Train and evaluate SCRC model on ReferIt Dataset

  1. Download the ReferIt dataset: ./datasets/download_referit_dataset.sh.
  2. Download pre-extracted EdgeBox proposals: ./data/download_edgebox_proposals.sh.
  3. You may need to add the SRCR root directory to Python's module path: export PYTHONPATH=.:$PYTHONPATH.
  4. Preprocess the ReferIt dataset to generate metadata needed for training and evaluation: python ./exp-referit/preprocess_dataset.py.
  5. Cache the scene-level contextual features to disk: python ./exp-referit/cache_referit_context_features.py.
  6. Build training image lists and HDF5 batches: python ./exp-referit/cache_referit_training_batches.py.
  7. Initialize the model parameters and train with SGD: python ./exp-referit/initialize_weights_scrc_full.py && ./exp-referit/train_scrc_full_on_referit.sh.
  8. Evaluate the trained model: python ./exp-referit/test_scrc_on_referit.py.

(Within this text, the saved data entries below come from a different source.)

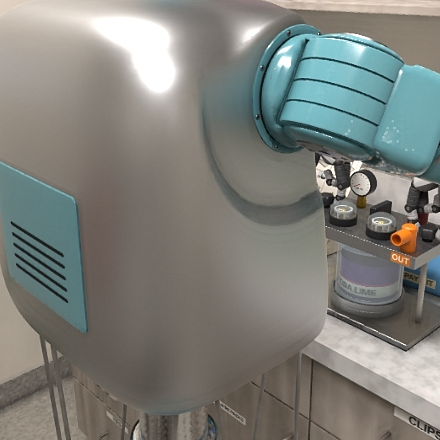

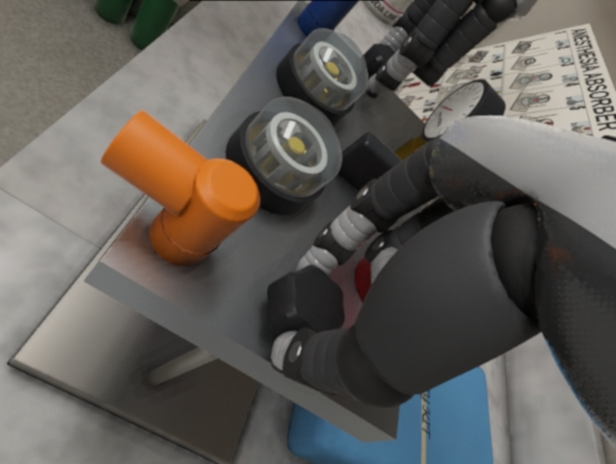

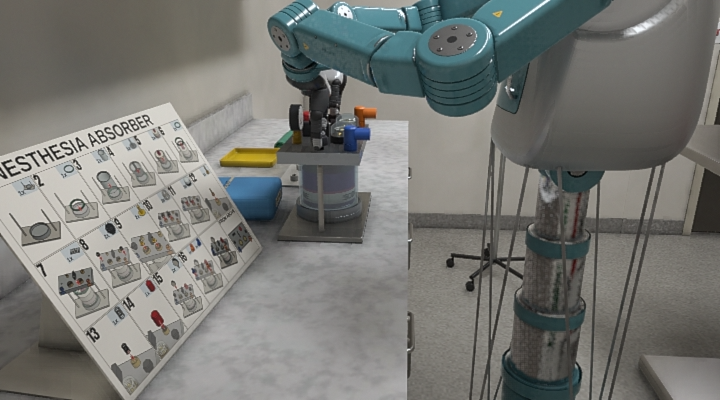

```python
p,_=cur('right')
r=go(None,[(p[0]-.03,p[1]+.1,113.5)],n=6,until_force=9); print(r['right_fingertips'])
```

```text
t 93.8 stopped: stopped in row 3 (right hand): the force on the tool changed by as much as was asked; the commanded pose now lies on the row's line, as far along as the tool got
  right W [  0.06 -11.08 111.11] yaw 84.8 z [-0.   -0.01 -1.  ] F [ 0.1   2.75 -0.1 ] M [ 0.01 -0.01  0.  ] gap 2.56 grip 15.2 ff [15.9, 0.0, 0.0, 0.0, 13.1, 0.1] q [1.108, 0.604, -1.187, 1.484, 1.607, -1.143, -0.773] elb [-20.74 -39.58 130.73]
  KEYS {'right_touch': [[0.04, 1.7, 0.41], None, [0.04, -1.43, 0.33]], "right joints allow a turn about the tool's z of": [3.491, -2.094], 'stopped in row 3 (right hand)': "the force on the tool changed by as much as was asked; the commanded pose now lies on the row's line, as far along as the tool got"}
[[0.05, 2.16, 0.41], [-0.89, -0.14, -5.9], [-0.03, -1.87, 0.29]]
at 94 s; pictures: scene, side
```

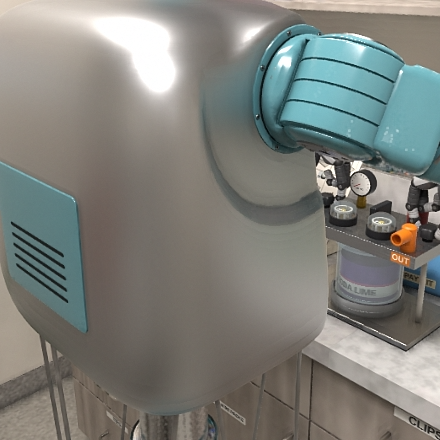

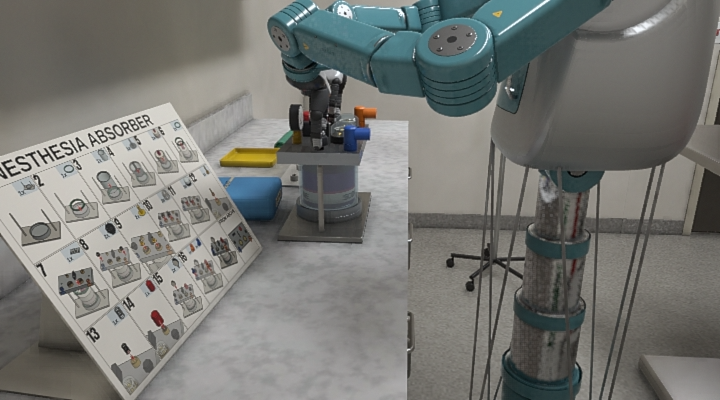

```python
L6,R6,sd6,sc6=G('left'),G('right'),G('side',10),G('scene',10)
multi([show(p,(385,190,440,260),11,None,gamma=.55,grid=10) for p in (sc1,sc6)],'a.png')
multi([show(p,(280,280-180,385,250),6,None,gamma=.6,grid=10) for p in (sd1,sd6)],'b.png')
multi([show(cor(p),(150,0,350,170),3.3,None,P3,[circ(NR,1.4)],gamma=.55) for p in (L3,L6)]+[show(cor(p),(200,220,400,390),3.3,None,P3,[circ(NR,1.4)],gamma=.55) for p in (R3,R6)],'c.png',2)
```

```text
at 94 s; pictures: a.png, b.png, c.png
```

Optionally, you may also train a SCRC version without contextual feature, using python ./exp-referit/initialize_weights_scrc_no_context.py && ./exp-referit/train_scrc_no_context_on_referit.sh.

Train and evaluate SCRC model on Kitchen Dataset

  1. Download the Kitchen dataset: ./datasets/download_kitchen_dataset.sh.
  2. You may need to add the SRCR root directory to Python's module path: export PYTHONPATH=.:$PYTHONPATH.
  3. Build training image lists and HDF5 batches: python exp-kitchen/cache_kitchen_training_batches.py.
  4. Train with SGD: ./exp-kitchen/train_scrc_kitchen.sh.
  5. Evaluate the trained model: python exp-kitchen/test_scrc_on_kitchen.py.